Чтение онлайн

на главную - закладки

Жанры

Чехов плюс... : предшественники, современники, преемники
Шрифт:

Натуралистическая поглощенность языком эпохи, без попыток его художественной переработки, также характерна для повествования во многих произведениях «знаньевцев». Так, Гусев-Оренбургский как знаки новой эпохи приводит заголовки в губернской газете:

Творилось то новое, для чего не было соответствующих в языке понятий, и творилось так быстро, что не было времени выработать их от корней собственного языка. Этими словами, пугающими и влекущими, озаглавливались корреспонденции из Житницы: «Экспроприация земельной собственности»… «Деревенский пролетариат»… «Произвол администрации»… «Рост крупной земельной буржуазии»… (IV, 105 [386] ).

386

Здесь

и далее цит.: Сборники товарищества «Знание». Кн. 1–8. СПб., 1904–1906. Римская цифра – номер книги, арабская – страницы.

Но и в собственном авторском языке, в пространных рассуждениях социально-экономико-политического характера, наполняющих повесть, мы видим те же обороты, взятые из злободневной журналистики: «борьба труда и капитала»; «сотни полуразрушенных хижин создают дворцы, в которых задыхаются их хозяева от фатального непонимания жизни»; «город, как в зеркале, отразил хозяйственную эволюцию уезда» и т. п.

Однако с этими, унаследованными от ближайших предшественников-натуралистов, чертами в произведениях «знаньевцев» соседствуют иные, идущие от новой эстетики Горького.

В пьесе «Дачники» (напечатанной в третьем сборнике) эта новая эстетика провозглашалась в драматизированной форме. Шалимов – писатель, отставший от времени (списанный с Потапенко, Мамина-Сибиряка?), – размышляет там: «Теперь вот, говорят, родился новый читатель… Кто он? <…> интеллигенция – я не говорю о ней… да… А вот есть еще… этот… новый читатель». В чем состоит задача литературы по отношению к этому новому читателю, разъясняет Марья Львовна, очевидно, революционерка: «Мы живем в стране, где только писатель может быть глашатаем правды, беспристрастным судьею пороков своего народа и борцом за его интересы…». А неудовлетворенная и ищущая героиня пьесы Варвара Михайловна передает впечатление от уже появившихся произведений такой литературы: «Когда я читаю честные, смелые книги, мне кажется – восходит горячее солнце правды…» (III, 108, 132, 146).

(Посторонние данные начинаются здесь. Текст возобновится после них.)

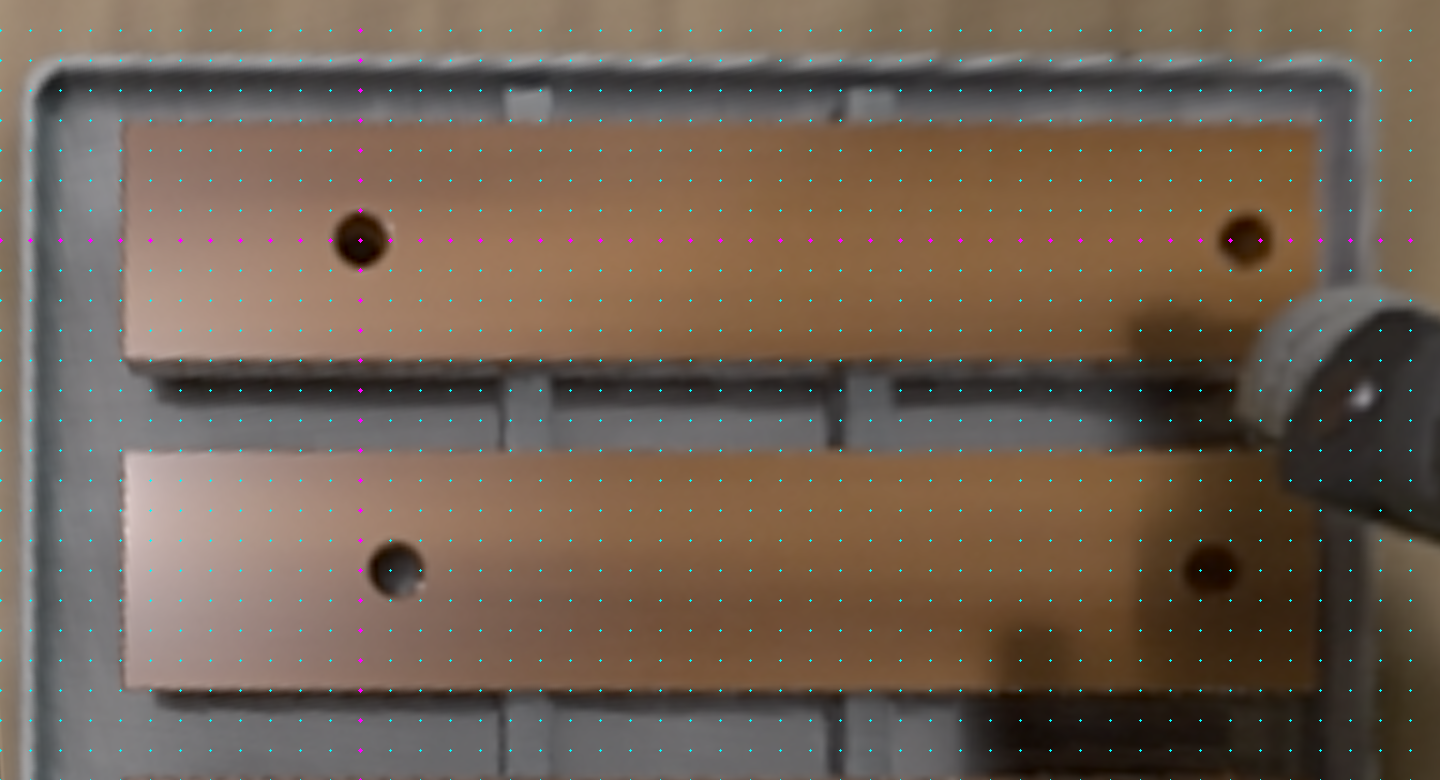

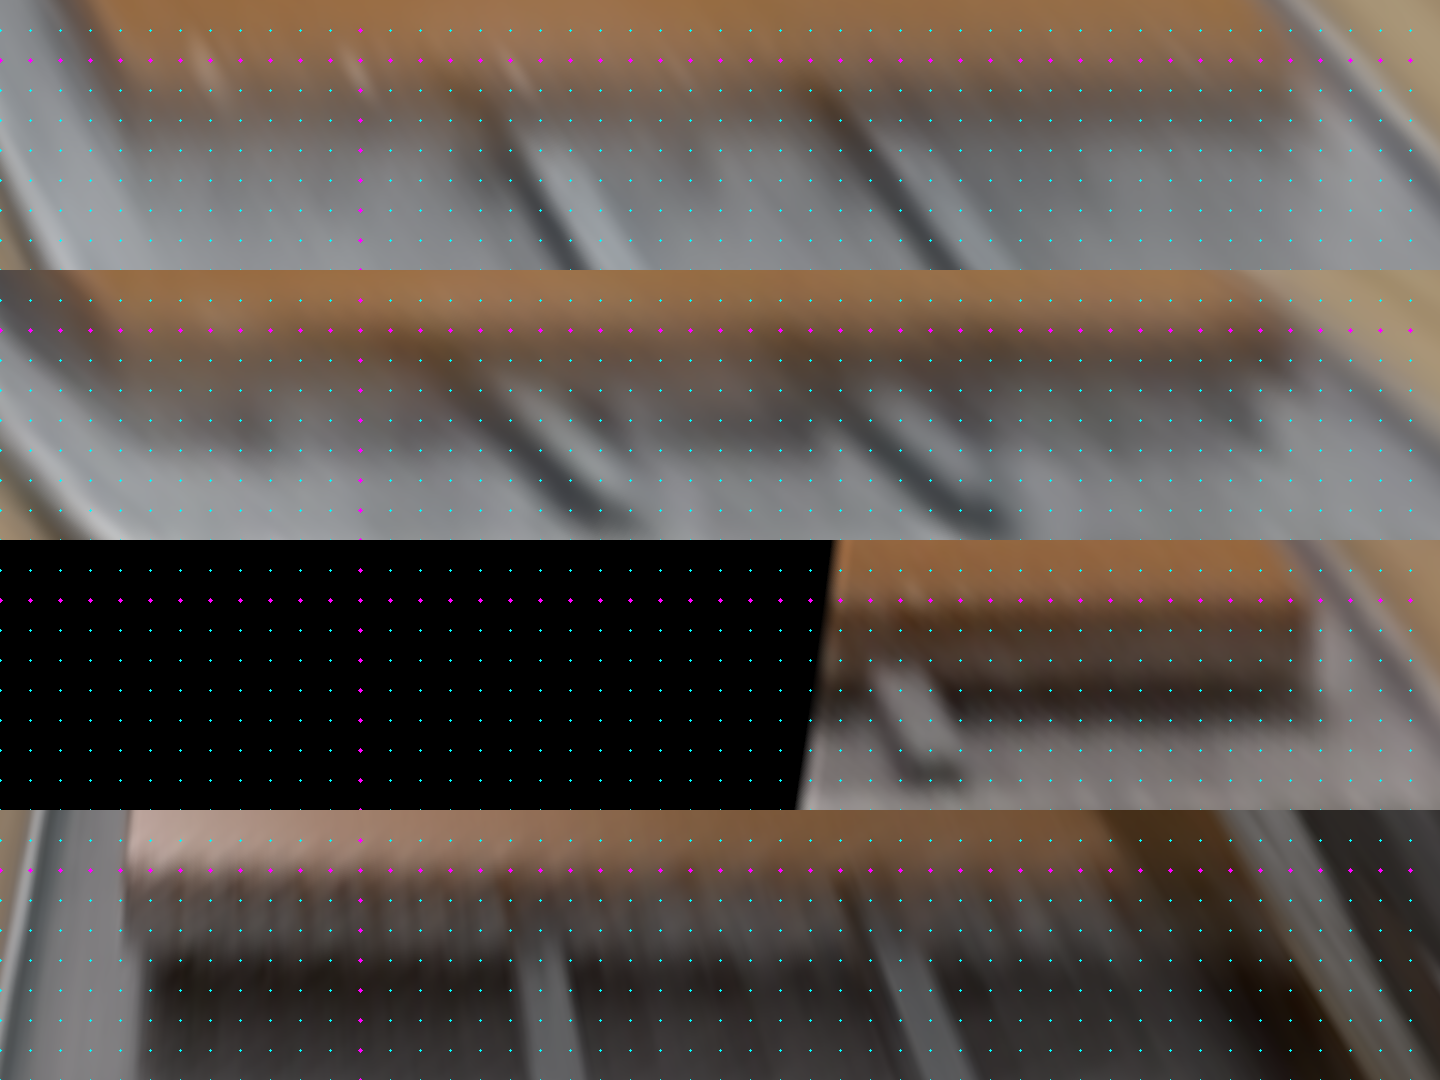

«И читатель будет новый… и песни ему нужно петь новые» [387] , – замечает в одном из писем Леонид Андреев. О новых читателях и отвечающих их запросам новых книгах говорят во многих произведениях «знаньевцев». Так, в «Авдотьиной жизни» С. Найденова путь героини к прозрению лежит через чтение таких книг: «тут все ясно, просто изложено. <…> Мерзавцы называются мерзавцами, эксплоататоры – эксплоататорами… Вообще – раз, два и готово… Важная книжица» (IV, 36). Такую же функцию выполняют «книжки», которые носит героине пьесы Е. Чирикова «Иван Мироныч» ссыльный революционер, «жизнерадостный», по характеристике окружающих, человек. В следующем диалоге из «Голода» С. Юшкевича революционер говорит о том, чем такие новые книги отличаются от молитвенника:

387

Литературное наследство. Т. 72. Горький и Леонид Андреев. М., 1965. С. 508.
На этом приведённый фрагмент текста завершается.